- Classification: Division I
- Season: 2019–20
- Teams: 8
- First round site: Walter Pyramid Long Beach, California
- Quarterfinals site: Walter Pyramid Long Beach, California
- Semifinals site: Honda Center Anaheim, California
- Finals site: Honda Center Anaheim, California
- Television: ESPN3

= 2020 Big West Conference women's basketball tournament =

The 2020 Big West Conference women's basketball tournament was the postseason women's basketball tournament that was scheduled to take place March 10–14, 2020, at two venues in the Los Angeles area. The first two rounds were scheduled for the Walter Pyramid in Long Beach, California, while the semifinals and championship were to be held at the Honda Center in Anaheim. The winner of the Big West tournament would have received the conference's automatic bid to the 2020 NCAA Division I women's basketball tournament. On March 10 it was announced the tournament will be played without spectators, in an effort to prevent the spread of the coronavirus. On March 12, the NCAA announced that the tournament was cancelled due to the coronavirus pandemic.

==Seeds==

| Seed | School | Conference | Overall | Tiebreaker |
|---|---|---|---|---|
| 1 | UC Davis | 12–4 | 17–12 |  |
| 2 | UC Santa Barbara | 9–7 | 14–15 | 2–0 vs. Irvine |
| 3 | UC Irvine | 9–7 | 13–17 | 1–1 vs.
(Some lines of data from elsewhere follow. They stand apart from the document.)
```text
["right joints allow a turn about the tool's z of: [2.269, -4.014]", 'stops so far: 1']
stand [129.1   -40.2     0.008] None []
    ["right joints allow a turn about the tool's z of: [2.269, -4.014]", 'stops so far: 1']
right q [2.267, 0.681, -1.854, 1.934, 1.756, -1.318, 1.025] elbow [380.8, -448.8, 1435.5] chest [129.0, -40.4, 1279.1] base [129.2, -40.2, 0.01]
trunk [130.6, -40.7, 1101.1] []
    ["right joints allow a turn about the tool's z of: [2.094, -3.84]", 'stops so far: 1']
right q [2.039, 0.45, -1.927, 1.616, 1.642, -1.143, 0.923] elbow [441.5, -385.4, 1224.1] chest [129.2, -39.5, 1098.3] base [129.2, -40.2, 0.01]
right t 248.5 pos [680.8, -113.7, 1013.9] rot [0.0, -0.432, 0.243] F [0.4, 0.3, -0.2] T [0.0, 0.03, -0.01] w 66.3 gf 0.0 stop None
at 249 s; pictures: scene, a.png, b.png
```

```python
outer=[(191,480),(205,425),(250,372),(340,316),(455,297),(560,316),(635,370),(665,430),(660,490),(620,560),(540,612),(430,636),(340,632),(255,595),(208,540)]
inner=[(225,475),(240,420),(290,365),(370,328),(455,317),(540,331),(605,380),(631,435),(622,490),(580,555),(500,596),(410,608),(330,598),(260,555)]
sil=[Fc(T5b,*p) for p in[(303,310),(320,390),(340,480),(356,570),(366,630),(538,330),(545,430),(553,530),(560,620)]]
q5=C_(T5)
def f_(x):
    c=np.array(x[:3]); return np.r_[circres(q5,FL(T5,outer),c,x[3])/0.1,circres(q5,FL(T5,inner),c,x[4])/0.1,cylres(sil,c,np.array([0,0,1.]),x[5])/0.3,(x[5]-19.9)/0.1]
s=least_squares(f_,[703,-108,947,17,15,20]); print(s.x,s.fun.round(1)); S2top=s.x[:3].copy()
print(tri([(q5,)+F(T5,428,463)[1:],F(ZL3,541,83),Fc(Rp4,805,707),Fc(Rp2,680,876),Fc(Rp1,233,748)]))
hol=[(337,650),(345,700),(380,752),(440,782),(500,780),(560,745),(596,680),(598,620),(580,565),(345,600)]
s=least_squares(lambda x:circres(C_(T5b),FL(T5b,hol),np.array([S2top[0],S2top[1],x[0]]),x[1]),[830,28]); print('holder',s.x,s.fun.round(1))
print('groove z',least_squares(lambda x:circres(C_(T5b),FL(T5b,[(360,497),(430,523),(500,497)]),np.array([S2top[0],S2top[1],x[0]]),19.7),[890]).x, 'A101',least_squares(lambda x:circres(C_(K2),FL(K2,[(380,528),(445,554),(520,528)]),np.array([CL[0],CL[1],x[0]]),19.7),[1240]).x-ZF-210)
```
Hawaii |
| 4 | Hawaii | 9–7 | 15–14 |  |
| 5 | Long Beach State | 8–8 | 13–16 |  |
| 6 | Cal State Fullerton | 8–8 | 16–13 |  |
| 7 | Cal State Northridge | 7–9 | 12–18 |  |
| 8 | Cal Poly | 6–10 | 9–18 |  |

==Schedule==

Session: Game; Time*; Matchup^{#}; Score; Television
First round – Tuesday, March 10
1: 1; 6:00 PM; #5 Long Beach State vs. #8 Cal Poly; 48–59; ESPN3
2: 8:30 PM; #6 Cal State Fullerton vs. #7 Northridge; 67–52
Quarterfinals – Wednesday, March 11
2: 3; 6:00 PM; #3 UC Irvine vs. #8 Cal Poly; 49–70; ESPN3
4: 8:30 PM; #4 Hawaii vs. #6 Cal State Fullerton; 72–59
Semifinals – Friday, March 13
3: 5; #1 UC Davis vs. #8 Cal Poly; Cancelled
6: #2 UC Santa Barbara vs. #4 Hawaii; Cancelled
Championship Game – Saturday, March 14
4: 7; Game 5 winner vs. Game 6 winner; Cancelled
*Game Times in PT. #-Rankings denote tournament seeding.